Rockville City Council Lowered Building Size on Pike in 1988

As we’re contemplating a new Rockville Pike Plan, it’s always useful to step back in time to see how decisions were made in the past and created the community we live in today.

In 1988, the Rockville Mayor and Council dramatically lowered the height of buildings along the Rockville Pike, rejecting the advice of the planning commission for improving the “traffic-choked corridor.”  After six years of study (sound familiar?), the Planning Commission recommended reducing the maximum building size from 200,000 square feet (sf) to 35,000 sf for a 100,000 sf parcel but would allow up to 300,000 sf (a bonus) if developers provided certain community amenities, such as pedestrian bridges, plaza areas, and day care centers.  The City Council accepted the lower size but rejected the bonus, effectively decreasing the size to one-sixth of what was currently allowed.  Mayor Doug Duncan believed it would, “keep the retail strength of the plan. . .large office buildings [are] not in the interest of the community.” Planning Commission Chair Richard Arkin countered that “without the bonus system, the plan would lead to more small, unattractive shopping strips and few of the kinds of amenities that could transform the pike into an attractive road that is accessible to pedestrians.”  Now that 25 years have passed, what was the result of their decisions?  Who was more prescient?

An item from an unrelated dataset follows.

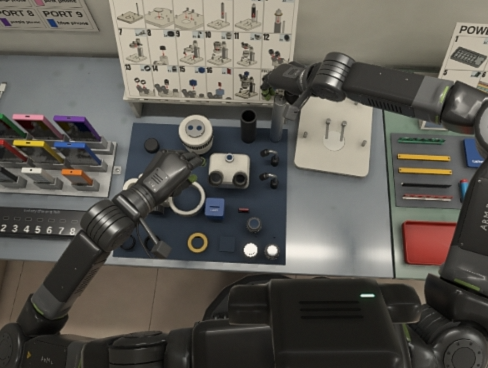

If you’d like to learn more about this topic, read the entire story, “Building Curbs Supported for Rockville Pike” from the April 28, 1998 issue of the Washington Post.

One response

  1. Max,
    Glad you raised this question. I was on the Council during that period and supported the 1989 Pike Neighborhood Corridor Plan. The answer to your question depends on what kind of community’s we want today and into the future. As you indicated, we were attempting to keep the Pike more consumer retail oriented. There was a proposal at that time to tear down The 3 Congressional Plazas in order to build a corporate anclave that would contain 5 thousand jobs and a monorail to the future metro.

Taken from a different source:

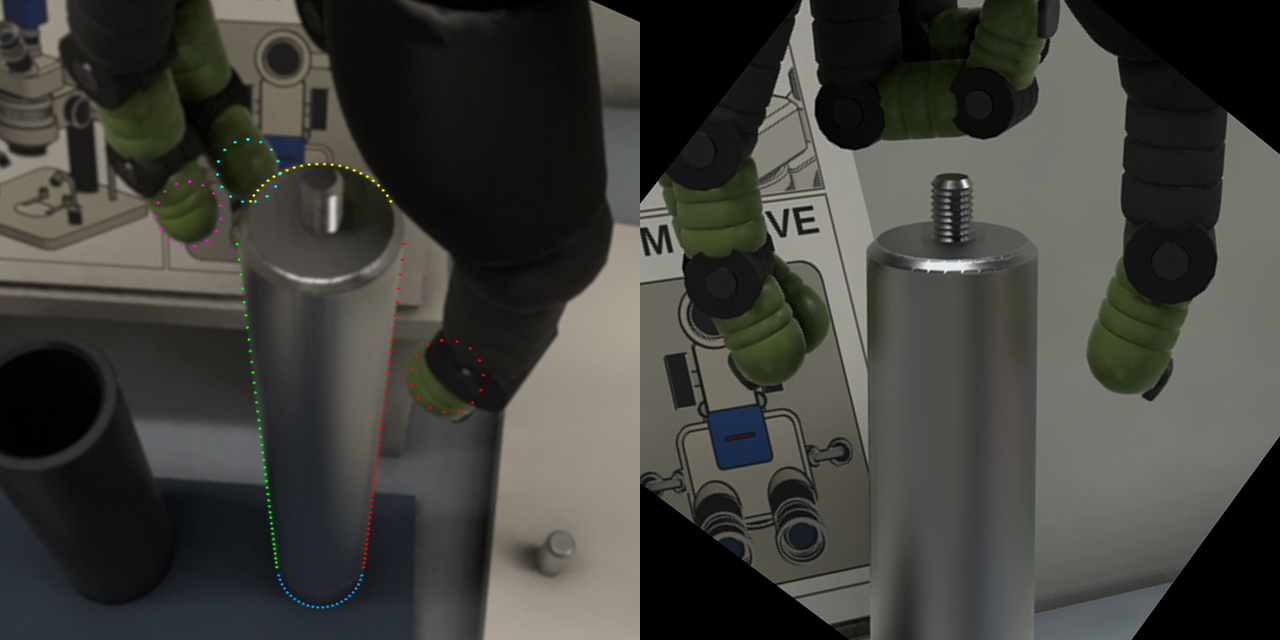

    At a Planning I Commission meeting last year, Roger Lewis, urban architect, said, in answer to a question, that under the proposed Pike Plan, all the current consumer friendly retail would disappear to be replaced by coffee shops and other office building retail.

    So the basic question still is what kind of Pike best suits Rockville residents in the future. Without the sales tax, future property taxes from the Pike may not cover future costs born by the city. So who really benefits from a new Pike Plan?